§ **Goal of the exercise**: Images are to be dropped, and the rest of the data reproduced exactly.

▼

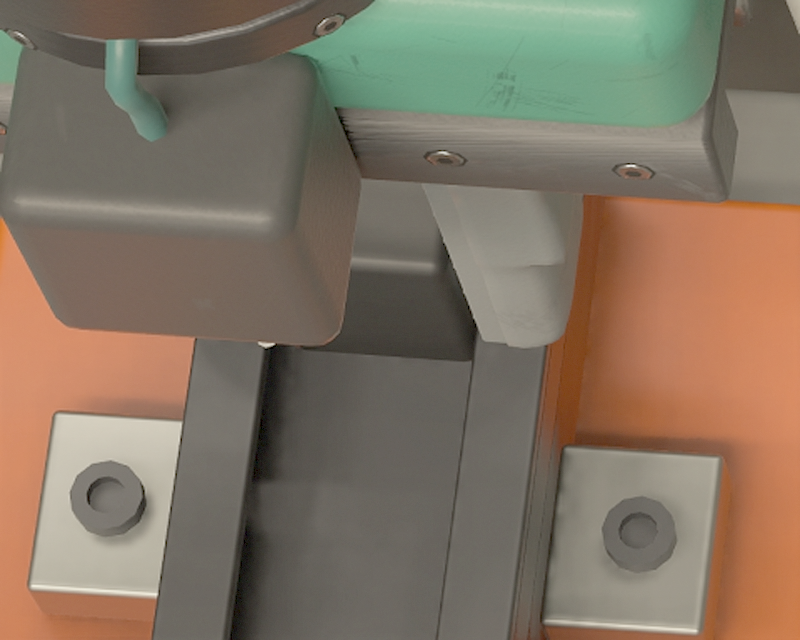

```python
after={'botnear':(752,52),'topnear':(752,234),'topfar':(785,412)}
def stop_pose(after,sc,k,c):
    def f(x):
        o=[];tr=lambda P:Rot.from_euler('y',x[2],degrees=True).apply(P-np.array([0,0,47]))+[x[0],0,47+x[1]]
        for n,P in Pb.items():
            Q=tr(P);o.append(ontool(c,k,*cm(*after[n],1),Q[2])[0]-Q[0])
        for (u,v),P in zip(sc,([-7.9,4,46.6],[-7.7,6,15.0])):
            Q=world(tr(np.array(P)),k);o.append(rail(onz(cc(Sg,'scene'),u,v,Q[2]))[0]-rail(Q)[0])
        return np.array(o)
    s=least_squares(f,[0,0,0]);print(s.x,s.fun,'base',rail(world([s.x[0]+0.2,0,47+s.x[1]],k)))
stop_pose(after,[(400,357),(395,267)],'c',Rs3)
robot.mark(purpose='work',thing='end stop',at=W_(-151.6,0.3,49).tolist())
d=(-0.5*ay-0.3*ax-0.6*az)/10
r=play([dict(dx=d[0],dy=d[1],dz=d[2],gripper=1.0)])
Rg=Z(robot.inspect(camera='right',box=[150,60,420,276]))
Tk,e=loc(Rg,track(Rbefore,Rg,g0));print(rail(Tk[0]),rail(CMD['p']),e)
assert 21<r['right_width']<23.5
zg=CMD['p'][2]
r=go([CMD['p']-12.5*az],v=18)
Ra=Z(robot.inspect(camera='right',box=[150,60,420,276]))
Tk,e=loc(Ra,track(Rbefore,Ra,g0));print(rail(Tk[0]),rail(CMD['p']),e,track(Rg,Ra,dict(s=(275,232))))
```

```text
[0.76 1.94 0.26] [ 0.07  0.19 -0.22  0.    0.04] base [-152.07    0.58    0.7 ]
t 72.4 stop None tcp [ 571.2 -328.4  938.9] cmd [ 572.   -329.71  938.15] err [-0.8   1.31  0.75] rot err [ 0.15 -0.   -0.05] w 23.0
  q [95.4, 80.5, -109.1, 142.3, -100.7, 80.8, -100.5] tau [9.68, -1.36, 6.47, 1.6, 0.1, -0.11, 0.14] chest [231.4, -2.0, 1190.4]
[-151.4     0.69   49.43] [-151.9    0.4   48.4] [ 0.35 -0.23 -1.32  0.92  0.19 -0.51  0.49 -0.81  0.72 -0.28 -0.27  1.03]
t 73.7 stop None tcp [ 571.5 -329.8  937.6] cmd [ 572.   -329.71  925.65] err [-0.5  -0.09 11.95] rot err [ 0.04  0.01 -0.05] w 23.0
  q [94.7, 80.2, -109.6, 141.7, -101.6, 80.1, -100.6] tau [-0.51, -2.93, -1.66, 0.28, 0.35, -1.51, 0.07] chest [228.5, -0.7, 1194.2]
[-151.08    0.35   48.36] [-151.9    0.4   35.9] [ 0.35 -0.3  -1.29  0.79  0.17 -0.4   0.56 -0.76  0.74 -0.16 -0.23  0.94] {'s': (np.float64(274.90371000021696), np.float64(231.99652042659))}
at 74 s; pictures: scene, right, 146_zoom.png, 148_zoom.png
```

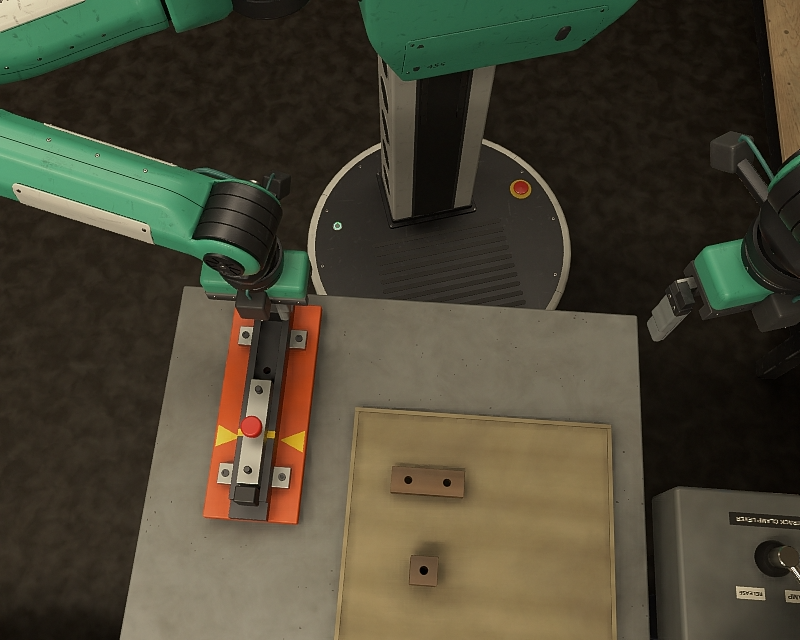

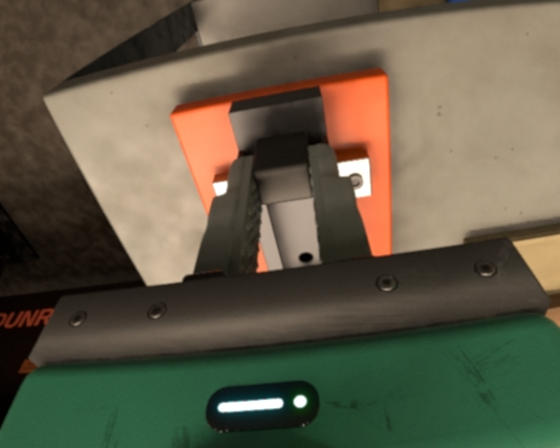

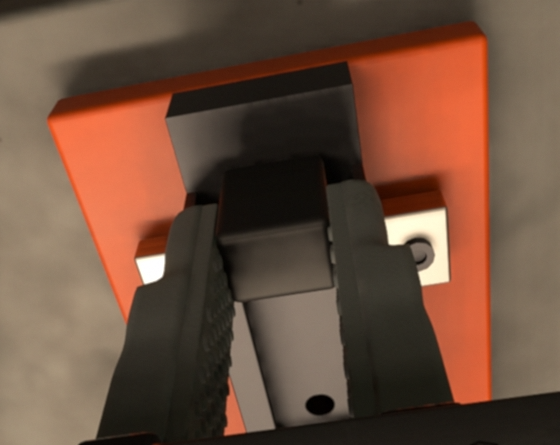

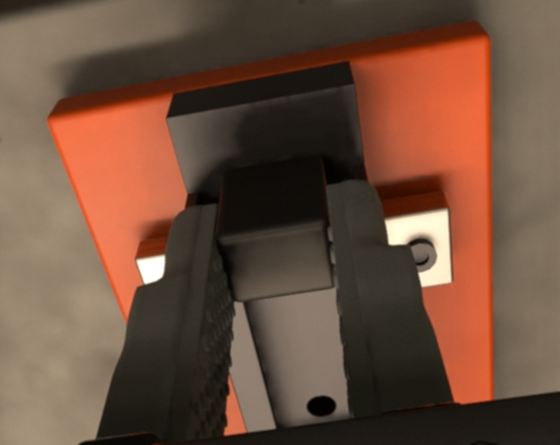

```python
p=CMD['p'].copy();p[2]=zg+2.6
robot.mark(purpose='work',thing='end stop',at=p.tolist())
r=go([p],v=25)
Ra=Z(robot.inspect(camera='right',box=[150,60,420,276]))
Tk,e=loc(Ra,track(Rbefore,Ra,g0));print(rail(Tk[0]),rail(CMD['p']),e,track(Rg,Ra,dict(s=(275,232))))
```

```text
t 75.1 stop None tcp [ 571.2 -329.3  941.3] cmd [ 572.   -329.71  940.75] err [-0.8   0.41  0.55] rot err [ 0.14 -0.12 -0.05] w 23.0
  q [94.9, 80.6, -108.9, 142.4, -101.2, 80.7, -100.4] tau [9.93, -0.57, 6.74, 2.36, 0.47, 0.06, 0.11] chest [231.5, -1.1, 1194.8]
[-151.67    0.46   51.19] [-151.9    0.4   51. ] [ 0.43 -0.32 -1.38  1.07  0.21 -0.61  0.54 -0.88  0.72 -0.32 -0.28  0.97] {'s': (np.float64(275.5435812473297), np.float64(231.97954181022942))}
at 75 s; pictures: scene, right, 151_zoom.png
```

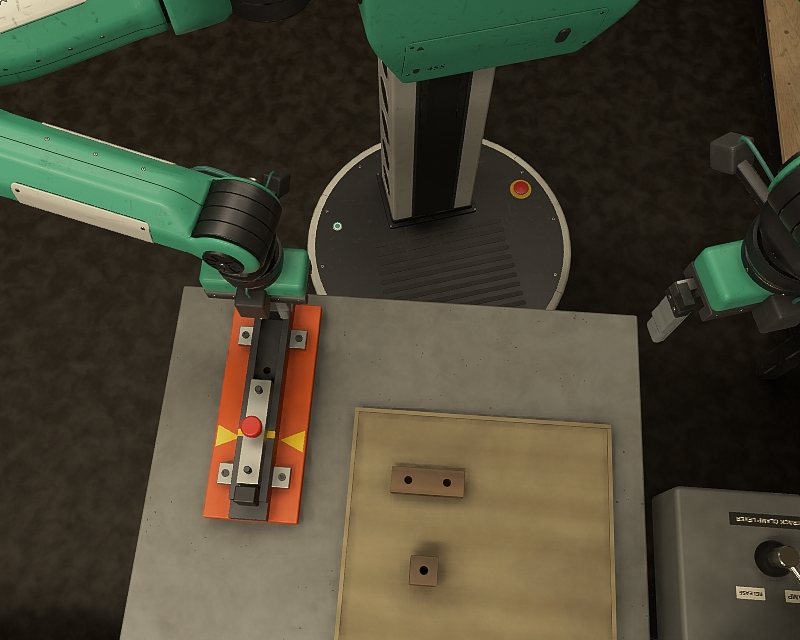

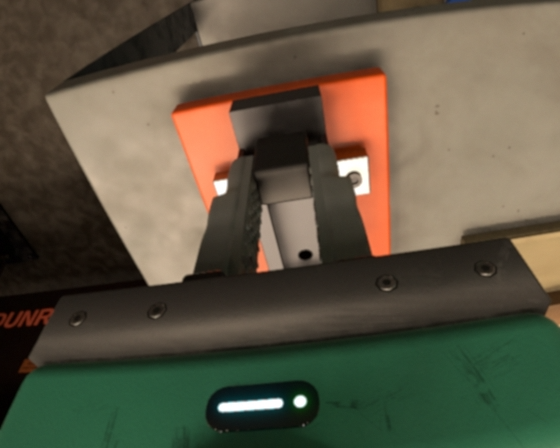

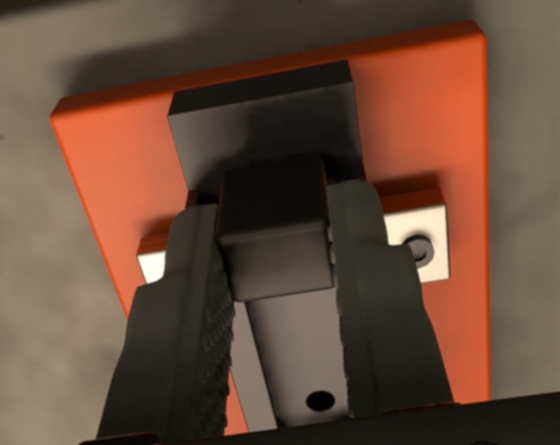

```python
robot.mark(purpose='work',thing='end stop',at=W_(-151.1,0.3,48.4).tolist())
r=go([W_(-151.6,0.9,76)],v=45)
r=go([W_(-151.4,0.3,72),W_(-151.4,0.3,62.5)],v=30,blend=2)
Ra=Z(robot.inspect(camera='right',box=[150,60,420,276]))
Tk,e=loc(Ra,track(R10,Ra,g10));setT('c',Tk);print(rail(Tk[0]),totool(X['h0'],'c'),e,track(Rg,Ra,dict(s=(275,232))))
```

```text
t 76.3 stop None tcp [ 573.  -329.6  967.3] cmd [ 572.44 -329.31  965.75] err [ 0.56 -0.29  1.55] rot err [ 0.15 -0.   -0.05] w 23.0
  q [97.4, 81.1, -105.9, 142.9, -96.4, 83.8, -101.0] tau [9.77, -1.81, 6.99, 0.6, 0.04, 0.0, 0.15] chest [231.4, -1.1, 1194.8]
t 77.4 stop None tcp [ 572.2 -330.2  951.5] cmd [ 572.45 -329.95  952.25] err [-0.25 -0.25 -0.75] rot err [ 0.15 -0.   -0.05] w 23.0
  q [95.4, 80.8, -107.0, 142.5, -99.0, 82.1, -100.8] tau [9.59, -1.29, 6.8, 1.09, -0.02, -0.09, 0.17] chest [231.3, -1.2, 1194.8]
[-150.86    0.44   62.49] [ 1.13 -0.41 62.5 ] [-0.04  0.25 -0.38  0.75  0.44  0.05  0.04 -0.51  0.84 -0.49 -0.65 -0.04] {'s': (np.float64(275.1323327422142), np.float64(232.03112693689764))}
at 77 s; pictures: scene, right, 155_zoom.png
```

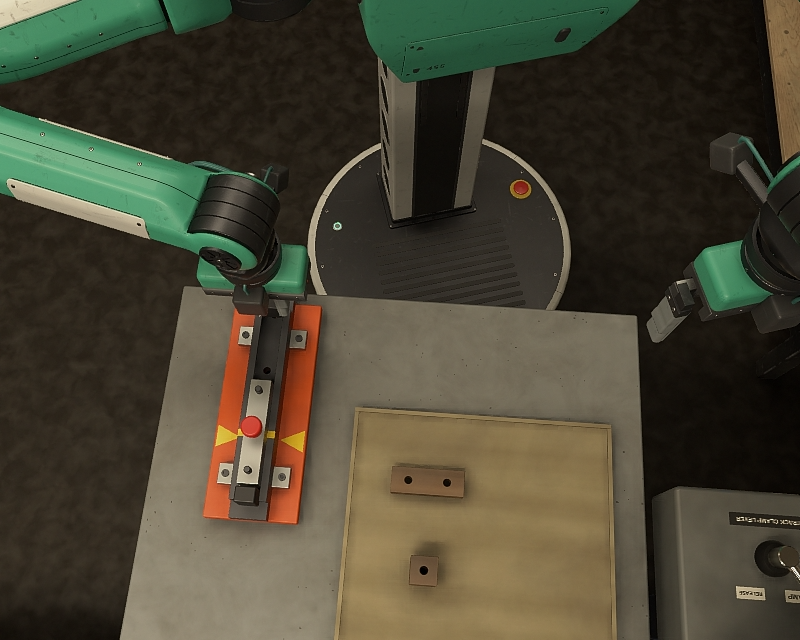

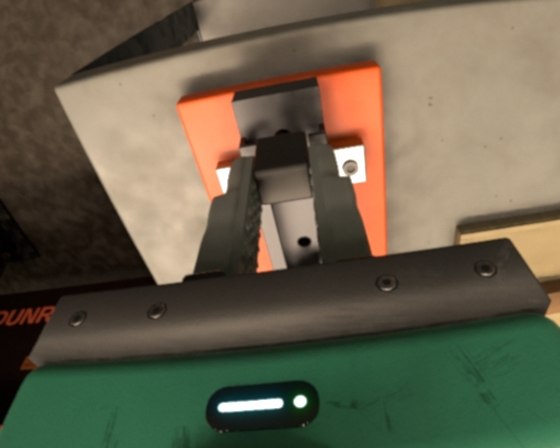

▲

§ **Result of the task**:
```python
after={'botnear':(752,52),'topnear':(752,234),'topfar':(785,412)}
def stop_pose(after,sc,k,c):
    def f(x):
        o=[];tr=lambda P:Rot.from_euler('y',x[2],degrees=True).apply(P-np.array([0,0,47]))+[x[0],0,47+x[1]]
        for n,P in Pb.items():
            Q=tr(P);o.append(ontool(c,k,*cm(*after[n],1),Q[2])[0]-Q[0])
        for (u,v),P in zip(sc,([-7.9,4,46.6],[-7.7,6,15.0])):
            Q=world(tr(np.array(P)),k);o.append(rail(onz(cc(Sg,'scene'),u,v,Q[2]))[0]-rail(Q)[0])
        return np.array(o)
    s=least_squares(f,[0,0,0]);print(s.x,s.fun,'base',rail(world([s.x[0]+0.2,0,47+s.x[1]],k)))
stop_pose(after,[(400,357),(395,267)],'c',Rs3)
robot.mark(purpose='work',thing='end stop',at=W_(-151.6,0.3,49).tolist())
d=(-0.5*ay-0.3*ax-0.6*az)/10
r=play([dict(dx=d[0],dy=d[1],dz=d[2],gripper=1.0)])
Rg=Z(robot.inspect(camera='right',box=[150,60,420,276]))
Tk,e=loc(Rg,track(Rbefore,Rg,g0));print(rail(Tk[0]),rail(CMD['p']),e)
assert 21<r['right_width']<23.5
zg=CMD['p'][2]
r=go([CMD['p']-12.5*az],v=18)
Ra=Z(robot.inspect(camera='right',box=[150,60,420,276]))
Tk,e=loc(Ra,track(Rbefore,Ra,g0));print(rail(Tk[0]),rail(CMD['p']),e,track(Rg,Ra,dict(s=(275,232))))
```

```text
[0.76 1.94 0.26] [ 0.07  0.19 -0.22  0.    0.04] base [-152.07    0.58    0.7 ]
t 72.4 stop None tcp [ 571.2 -328.4  938.9] cmd [ 572.   -329.71  938.15] err [-0.8   1.31  0.75] rot err [ 0.15 -0.   -0.05] w 23.0
  q [95.4, 80.5, -109.1, 142.3, -100.7, 80.8, -100.5] tau [9.68, -1.36, 6.47, 1.6, 0.1, -0.11, 0.14] chest [231.4, -2.0, 1190.4]
[-151.4     0.69   49.43] [-151.9    0.4   48.4] [ 0.35 -0.23 -1.32  0.92  0.19 -0.51  0.49 -0.81  0.72 -0.28 -0.27  1.03]
t 73.7 stop None tcp [ 571.5 -329.8  937.6] cmd [ 572.   -329.71  925.65] err [-0.5  -0.09 11.95] rot err [ 0.04  0.01 -0.05] w 23.0
  q [94.7, 80.2, -109.6, 141.7, -101.6, 80.1, -100.6] tau [-0.51, -2.93, -1.66, 0.28, 0.35, -1.51, 0.07] chest [228.5, -0.7, 1194.2]
[-151.08    0.35   48.36] [-151.9    0.4   35.9] [ 0.35 -0.3  -1.29  0.79  0.17 -0.4   0.56 -0.76  0.74 -0.16 -0.23  0.94] {'s': (np.float64(274.90371000021696), np.float64(231.99652042659))}
at 74 s; pictures: scene, right, 146_zoom.png, 148_zoom.png
```





```python
p=CMD['p'].copy();p[2]=zg+2.6
robot.mark(purpose='work',thing='end stop',at=p.tolist())
r=go([p],v=25)
Ra=Z(robot.inspect(camera='right',box=[150,60,420,276]))
Tk,e=loc(Ra,track(Rbefore,Ra,g0));print(rail(Tk[0]),rail(CMD['p']),e,track(Rg,Ra,dict(s=(275,232))))
```

```text
t 75.1 stop None tcp [ 571.2 -329.3  941.3] cmd [ 572.   -329.71  940.75] err [-0.8   0.41  0.55] rot err [ 0.14 -0.12 -0.05] w 23.0
  q [94.9, 80.6, -108.9, 142.4, -101.2, 80.7, -100.4] tau [9.93, -0.57, 6.74, 2.36, 0.47, 0.06, 0.11] chest [231.5, -1.1, 1194.8]
[-151.67    0.46   51.19] [-151.9    0.4   51. ] [ 0.43 -0.32 -1.38  1.07  0.21 -0.61  0.54 -0.88  0.72 -0.32 -0.28  0.97] {'s': (np.float64(275.5435812473297), np.float64(231.97954181022942))}
at 75 s; pictures: scene, right, 151_zoom.png
```




```python
robot.mark(purpose='work',thing='end stop',at=W_(-151.1,0.3,48.4).tolist())
r=go([W_(-151.6,0.9,76)],v=45)
r=go([W_(-151.4,0.3,72),W_(-151.4,0.3,62.5)],v=30,blend=2)
Ra=Z(robot.inspect(camera='right',box=[150,60,420,276]))
Tk,e=loc(Ra,track(R10,Ra,g10));setT('c',Tk);print(rail(Tk[0]),totool(X['h0'],'c'),e,track(Rg,Ra,dict(s=(275,232))))
```

```text
t 76.3 stop None tcp [ 573.  -329.6  967.3] cmd [ 572.44 -329.31  965.75] err [ 0.56 -0.29  1.55] rot err [ 0.15 -0.   -0.05] w 23.0
  q [97.4, 81.1, -105.9, 142.9, -96.4, 83.8, -101.0] tau [9.77, -1.81, 6.99, 0.6, 0.04, 0.0, 0.15] chest [231.4, -1.1, 1194.8]
t 77.4 stop None tcp [ 572.2 -330.2  951.5] cmd [ 572.45 -329.95  952.25] err [-0.25 -0.25 -0.75] rot err [ 0.15 -0.   -0.05] w 23.0
  q [95.4, 80.8, -107.0, 142.5, -99.0, 82.1, -100.8] tau [9.59, -1.29, 6.8, 1.09, -0.02, -0.09, 0.17] chest [231.3, -1.2, 1194.8]
[-150.86    0.44   62.49] [ 1.13 -0.41 62.5 ] [-0.04  0.25 -0.38  0.75  0.44  0.05  0.04 -0.51  0.84 -0.49 -0.65 -0.04] {'s': (np.float64(275.1323327422142), np.float64(232.03112693689764))}
at 77 s; pictures: scene, right, 155_zoom.png
```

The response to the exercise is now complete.